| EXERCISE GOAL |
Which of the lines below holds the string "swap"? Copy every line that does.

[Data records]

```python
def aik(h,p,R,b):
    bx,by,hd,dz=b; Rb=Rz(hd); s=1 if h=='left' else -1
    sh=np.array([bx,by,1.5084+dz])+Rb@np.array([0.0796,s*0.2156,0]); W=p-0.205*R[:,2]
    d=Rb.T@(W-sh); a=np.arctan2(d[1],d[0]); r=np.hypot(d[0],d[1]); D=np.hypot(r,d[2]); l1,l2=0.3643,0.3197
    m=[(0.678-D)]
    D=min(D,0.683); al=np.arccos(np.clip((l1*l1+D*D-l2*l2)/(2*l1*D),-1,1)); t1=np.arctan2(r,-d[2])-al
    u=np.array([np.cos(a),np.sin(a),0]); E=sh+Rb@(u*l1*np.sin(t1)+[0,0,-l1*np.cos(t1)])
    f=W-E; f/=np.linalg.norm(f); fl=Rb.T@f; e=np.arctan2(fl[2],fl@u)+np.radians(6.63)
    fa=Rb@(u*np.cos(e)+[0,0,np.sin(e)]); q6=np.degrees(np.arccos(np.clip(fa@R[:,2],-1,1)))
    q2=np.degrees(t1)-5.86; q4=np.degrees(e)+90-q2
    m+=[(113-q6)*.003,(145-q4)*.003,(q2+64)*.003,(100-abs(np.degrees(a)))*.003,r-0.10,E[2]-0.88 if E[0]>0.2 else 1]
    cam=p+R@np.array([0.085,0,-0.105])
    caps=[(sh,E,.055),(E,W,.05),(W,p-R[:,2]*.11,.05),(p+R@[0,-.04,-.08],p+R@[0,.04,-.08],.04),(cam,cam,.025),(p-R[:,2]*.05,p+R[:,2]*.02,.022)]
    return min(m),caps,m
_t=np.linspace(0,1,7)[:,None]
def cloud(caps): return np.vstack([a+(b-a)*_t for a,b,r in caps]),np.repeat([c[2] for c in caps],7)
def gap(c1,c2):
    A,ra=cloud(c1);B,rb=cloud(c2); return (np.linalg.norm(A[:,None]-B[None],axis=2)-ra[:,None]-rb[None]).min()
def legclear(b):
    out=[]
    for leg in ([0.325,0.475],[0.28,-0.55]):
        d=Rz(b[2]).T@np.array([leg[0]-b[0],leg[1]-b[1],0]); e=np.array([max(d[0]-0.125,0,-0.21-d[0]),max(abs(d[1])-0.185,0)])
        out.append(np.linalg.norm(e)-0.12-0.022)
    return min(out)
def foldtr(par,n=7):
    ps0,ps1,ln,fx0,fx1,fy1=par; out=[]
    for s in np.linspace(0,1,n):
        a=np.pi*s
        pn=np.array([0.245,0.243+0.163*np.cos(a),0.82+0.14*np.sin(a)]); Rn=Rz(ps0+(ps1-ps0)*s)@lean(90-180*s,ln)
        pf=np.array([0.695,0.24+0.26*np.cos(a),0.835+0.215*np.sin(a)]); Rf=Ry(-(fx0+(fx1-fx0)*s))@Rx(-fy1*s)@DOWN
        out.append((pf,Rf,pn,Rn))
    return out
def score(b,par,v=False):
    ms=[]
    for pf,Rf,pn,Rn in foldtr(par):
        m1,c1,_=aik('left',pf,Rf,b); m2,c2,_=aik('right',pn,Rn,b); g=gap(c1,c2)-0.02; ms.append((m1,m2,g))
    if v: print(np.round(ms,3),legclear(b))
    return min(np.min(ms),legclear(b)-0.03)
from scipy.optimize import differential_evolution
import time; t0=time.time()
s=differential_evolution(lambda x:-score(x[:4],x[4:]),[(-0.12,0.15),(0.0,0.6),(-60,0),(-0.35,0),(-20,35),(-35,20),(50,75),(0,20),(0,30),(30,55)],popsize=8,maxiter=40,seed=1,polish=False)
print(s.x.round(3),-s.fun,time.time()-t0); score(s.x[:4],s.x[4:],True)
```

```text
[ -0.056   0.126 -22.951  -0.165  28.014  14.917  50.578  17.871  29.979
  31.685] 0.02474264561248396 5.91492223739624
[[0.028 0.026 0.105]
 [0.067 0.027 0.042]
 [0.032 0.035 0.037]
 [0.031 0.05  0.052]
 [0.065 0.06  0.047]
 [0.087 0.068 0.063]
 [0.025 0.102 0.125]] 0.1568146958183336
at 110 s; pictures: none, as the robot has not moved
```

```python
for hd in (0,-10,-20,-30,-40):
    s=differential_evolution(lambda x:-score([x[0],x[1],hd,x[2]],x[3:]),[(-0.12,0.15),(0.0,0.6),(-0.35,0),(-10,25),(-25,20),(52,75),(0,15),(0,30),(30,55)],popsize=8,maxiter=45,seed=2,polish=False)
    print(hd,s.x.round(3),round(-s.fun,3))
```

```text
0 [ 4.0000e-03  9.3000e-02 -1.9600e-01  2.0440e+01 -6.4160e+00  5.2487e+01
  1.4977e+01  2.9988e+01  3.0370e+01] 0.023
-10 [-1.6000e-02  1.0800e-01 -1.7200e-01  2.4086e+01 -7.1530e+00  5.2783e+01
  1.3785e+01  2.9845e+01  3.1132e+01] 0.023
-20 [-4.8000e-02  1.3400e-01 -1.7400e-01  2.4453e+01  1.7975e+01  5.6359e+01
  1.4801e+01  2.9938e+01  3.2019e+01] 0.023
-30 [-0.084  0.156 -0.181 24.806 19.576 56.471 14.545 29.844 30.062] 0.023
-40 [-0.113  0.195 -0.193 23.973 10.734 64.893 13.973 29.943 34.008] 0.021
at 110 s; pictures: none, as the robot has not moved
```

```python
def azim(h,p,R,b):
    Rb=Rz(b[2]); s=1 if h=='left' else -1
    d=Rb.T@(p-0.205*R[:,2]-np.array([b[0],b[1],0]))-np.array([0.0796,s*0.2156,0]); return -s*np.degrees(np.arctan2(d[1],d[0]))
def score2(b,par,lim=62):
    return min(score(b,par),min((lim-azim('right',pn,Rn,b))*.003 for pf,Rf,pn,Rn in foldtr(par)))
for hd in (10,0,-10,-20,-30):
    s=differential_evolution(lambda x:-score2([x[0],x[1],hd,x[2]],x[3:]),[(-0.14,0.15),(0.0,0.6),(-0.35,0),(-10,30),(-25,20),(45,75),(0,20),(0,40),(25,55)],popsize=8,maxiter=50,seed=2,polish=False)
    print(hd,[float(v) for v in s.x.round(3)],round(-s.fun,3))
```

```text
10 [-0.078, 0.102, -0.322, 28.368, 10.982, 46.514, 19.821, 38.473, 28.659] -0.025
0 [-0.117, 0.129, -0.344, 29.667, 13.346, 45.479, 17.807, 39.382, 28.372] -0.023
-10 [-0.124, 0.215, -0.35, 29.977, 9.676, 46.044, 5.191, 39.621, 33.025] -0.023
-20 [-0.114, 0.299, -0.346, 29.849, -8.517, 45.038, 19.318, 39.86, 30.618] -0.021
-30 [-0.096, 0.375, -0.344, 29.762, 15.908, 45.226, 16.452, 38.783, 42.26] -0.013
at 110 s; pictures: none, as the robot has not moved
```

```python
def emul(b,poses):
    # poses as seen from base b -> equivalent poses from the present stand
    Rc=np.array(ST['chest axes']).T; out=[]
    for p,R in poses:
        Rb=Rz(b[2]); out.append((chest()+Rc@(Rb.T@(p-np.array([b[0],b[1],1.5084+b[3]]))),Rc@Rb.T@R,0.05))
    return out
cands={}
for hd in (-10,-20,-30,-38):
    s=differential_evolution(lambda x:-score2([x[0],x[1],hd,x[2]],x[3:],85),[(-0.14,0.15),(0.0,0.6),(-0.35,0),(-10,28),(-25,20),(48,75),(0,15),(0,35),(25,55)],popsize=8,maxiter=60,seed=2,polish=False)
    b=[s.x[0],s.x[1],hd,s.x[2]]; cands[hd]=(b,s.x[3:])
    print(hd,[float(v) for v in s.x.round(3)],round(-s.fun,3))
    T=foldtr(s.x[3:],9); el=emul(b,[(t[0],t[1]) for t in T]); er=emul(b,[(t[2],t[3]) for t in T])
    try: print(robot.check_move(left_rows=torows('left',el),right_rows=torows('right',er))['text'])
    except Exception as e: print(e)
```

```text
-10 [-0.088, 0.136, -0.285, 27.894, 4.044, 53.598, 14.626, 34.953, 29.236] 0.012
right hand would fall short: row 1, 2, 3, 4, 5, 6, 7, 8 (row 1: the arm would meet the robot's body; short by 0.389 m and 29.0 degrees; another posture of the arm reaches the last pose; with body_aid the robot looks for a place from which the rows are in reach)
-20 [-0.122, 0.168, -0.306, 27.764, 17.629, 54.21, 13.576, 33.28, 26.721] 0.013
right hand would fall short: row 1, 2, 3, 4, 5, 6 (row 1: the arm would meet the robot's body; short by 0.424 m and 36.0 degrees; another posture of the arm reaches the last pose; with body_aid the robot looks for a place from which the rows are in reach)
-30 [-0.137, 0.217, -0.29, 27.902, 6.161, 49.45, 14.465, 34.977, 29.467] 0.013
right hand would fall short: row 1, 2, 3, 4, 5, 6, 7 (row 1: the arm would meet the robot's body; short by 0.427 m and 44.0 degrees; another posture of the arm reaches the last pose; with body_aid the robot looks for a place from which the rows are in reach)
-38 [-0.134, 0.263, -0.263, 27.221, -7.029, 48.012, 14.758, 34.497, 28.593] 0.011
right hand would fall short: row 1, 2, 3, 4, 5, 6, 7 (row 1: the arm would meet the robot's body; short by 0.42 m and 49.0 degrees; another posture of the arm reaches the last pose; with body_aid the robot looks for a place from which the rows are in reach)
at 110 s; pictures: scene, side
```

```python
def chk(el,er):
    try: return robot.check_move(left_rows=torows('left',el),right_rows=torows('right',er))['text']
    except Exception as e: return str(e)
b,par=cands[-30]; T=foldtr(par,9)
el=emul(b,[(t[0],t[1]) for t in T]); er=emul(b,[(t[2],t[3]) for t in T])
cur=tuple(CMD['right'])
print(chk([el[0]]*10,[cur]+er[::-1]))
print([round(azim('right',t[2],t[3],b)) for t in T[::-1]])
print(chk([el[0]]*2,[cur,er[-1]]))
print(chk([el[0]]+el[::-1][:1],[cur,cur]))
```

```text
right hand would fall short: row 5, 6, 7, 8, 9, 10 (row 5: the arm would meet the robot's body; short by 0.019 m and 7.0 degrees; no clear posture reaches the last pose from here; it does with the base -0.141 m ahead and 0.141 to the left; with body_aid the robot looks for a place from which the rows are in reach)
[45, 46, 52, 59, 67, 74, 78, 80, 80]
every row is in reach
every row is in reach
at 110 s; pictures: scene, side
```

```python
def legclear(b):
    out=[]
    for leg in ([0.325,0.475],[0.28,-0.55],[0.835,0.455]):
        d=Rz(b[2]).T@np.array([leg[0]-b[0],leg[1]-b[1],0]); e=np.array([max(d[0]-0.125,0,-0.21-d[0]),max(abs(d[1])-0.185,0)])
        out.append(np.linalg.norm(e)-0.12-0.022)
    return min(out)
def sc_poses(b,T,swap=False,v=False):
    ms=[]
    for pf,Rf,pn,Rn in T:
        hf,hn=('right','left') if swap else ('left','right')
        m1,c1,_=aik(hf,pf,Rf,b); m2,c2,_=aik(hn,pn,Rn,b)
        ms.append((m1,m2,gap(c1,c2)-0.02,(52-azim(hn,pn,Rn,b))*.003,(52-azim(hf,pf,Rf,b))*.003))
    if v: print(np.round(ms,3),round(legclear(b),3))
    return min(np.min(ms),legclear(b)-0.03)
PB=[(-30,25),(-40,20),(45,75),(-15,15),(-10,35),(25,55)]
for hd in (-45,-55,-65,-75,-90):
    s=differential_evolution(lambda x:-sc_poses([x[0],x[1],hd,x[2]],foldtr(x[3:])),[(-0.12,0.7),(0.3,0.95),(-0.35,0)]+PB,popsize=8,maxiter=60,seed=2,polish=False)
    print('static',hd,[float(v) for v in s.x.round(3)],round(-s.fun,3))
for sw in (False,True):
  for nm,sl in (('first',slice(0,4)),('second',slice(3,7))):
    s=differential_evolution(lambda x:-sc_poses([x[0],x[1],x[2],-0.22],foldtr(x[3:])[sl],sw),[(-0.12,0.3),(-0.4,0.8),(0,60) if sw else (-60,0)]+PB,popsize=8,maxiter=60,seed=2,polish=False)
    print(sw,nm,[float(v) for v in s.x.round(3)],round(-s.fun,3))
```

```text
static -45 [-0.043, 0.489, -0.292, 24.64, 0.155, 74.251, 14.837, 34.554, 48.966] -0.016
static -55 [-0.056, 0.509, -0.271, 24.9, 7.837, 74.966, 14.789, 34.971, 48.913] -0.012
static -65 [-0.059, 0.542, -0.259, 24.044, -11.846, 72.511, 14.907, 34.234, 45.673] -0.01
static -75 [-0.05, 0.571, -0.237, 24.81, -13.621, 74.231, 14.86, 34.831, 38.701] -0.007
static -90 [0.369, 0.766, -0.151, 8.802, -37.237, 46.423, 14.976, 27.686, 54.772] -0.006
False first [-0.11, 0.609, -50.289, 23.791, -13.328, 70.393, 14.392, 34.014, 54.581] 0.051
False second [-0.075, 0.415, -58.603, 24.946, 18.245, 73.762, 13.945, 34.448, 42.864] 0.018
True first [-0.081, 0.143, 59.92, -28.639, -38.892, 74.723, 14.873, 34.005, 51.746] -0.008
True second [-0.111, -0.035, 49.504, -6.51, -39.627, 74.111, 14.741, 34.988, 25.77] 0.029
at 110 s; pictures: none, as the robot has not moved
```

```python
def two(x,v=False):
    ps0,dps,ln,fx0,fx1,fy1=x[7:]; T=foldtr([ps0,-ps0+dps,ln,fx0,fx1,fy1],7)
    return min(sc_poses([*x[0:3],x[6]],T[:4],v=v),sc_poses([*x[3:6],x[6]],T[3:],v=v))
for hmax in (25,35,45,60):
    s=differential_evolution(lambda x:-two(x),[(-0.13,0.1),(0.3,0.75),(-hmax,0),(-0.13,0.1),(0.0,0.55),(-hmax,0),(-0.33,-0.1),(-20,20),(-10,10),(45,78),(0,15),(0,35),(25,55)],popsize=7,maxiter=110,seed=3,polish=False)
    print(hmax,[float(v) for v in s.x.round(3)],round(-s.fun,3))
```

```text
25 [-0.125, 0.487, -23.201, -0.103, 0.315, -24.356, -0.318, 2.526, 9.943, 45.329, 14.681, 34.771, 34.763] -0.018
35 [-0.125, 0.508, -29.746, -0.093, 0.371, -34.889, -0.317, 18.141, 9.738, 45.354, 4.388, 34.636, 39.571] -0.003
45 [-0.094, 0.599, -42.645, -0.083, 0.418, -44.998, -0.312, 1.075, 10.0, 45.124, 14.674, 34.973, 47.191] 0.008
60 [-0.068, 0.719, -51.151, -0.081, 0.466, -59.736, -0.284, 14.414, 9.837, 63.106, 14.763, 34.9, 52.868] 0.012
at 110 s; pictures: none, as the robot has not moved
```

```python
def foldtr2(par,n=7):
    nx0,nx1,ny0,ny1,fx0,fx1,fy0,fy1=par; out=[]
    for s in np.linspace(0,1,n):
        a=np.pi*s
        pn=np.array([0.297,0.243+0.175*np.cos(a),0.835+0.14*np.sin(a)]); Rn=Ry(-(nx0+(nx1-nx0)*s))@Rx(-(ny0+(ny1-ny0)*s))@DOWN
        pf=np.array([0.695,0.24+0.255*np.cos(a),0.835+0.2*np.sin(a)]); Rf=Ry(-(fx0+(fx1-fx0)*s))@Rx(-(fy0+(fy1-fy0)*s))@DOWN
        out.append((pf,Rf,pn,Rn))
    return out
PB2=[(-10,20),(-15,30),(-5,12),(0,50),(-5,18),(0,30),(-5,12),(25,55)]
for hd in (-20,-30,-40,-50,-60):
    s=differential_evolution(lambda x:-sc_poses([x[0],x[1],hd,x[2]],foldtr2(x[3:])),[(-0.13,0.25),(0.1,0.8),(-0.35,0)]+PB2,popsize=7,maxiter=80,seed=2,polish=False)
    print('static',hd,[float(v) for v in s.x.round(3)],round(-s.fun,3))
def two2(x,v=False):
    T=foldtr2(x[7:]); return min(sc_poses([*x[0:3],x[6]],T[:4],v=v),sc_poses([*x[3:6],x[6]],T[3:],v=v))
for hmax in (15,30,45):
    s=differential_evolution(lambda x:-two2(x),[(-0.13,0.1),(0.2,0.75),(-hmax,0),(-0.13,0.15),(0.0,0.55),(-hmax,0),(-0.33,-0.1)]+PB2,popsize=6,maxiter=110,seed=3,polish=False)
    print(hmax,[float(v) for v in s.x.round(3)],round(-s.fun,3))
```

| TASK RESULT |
def sc_poses(b,T,swap=False,v=False):
        hf,hn=('right','left') if swap else ('left','right')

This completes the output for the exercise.